To which Mavis replied, “Have you ever been to Paris?”
Mavis Gallant’s prose is impeccable, her intelligence daunting, but what is most impressive to me is the ease with which she assumes so many diverse identities in her stories, getting the social nuances and inner-life details exactly right, settling for nothing less than a character’s tap-root. Possibly it should come as no surprise that in “The Ice Wagon Going Down the Street” she should faultlessly render a feckless international civil servant, the butt-end of a once prosperous Presbyterian family, adrift in Geneva, filing photographs for an obscure UNESCO agency – Peter Frazier of the Ontario Fraziers. After all, she must have endured more than one such emotionally frozen bore in her formative Canadian years, never mind obligatory expatriate dinner parties in Paris. “If he had been European he would have ridden to work on a bicycle, in the uniform of his class and condition. He would have worn a tight coat, a turned collar, and a dirty tie. He wondered then if coming here had been a mistake, and if he should not, after all, still be in a place where his name meant something.” Instead, oh dear oh dear, one day he finds himself reduced to working “for a woman – a girl,” Agnes Brusen, a Norwegian out of small-town Saskatchewan, who hangs her university degree on a wall of their shared office that contains two desks, filing cabinets, and a map of the world as it was in 1945. “It was one of the gritty, prideful gestures that stand for push, toil, and family sacrifice.” Eventually, Peter of the Ontario Fraziers is liberated. He leaves for a job in Ceylon after “somebody read the right letter, passed it on for the right initials …”

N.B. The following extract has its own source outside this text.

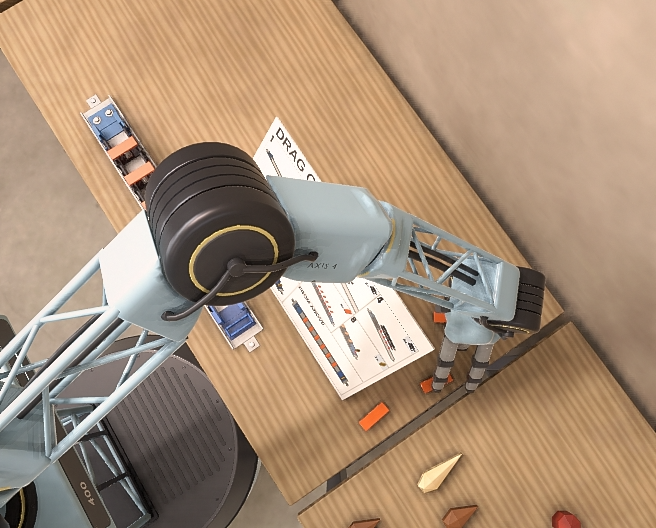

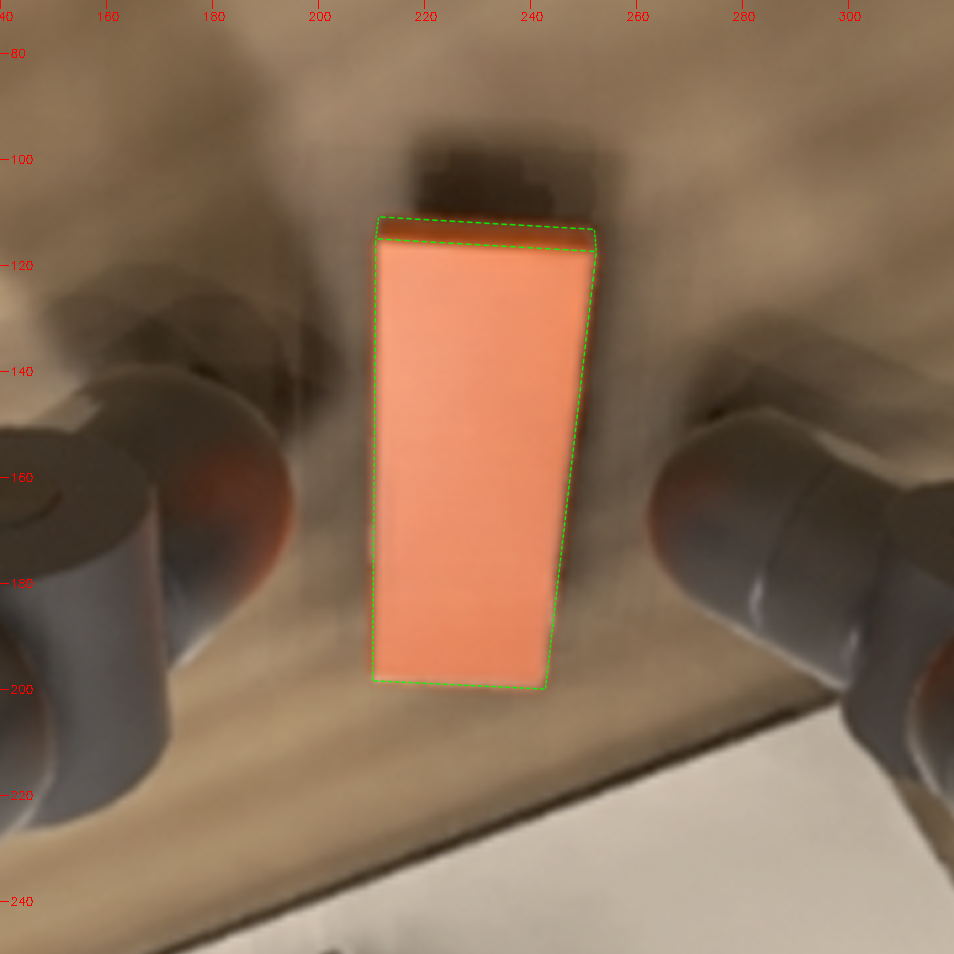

Given that Mavis is a first-rate storyteller, I suppose it might also be expected of her that, writing in the first-person in “An Autobiography,” she should so movingly portray a Parisian woman who teaches botany to the children of the newly rich in a Swiss school in the immediate postwar years. Two of her pupils are German, and in one damning, typically understated paragraph Mavis tells us more about the new Germany than most writers can manage in a chapter of flat statement. The girls’ “parents certainly speak English, because it was needed a few years ago in Frankfurt, but the children may not remember. They are ignorant and new. Everything they see and touch at home is new. Home is built on the top layer of Ur. It is no good excavating; the fragments would be without meaning. Everything within the walls was inlaid or woven or cast or put together fifteen years ago at the very earliest.”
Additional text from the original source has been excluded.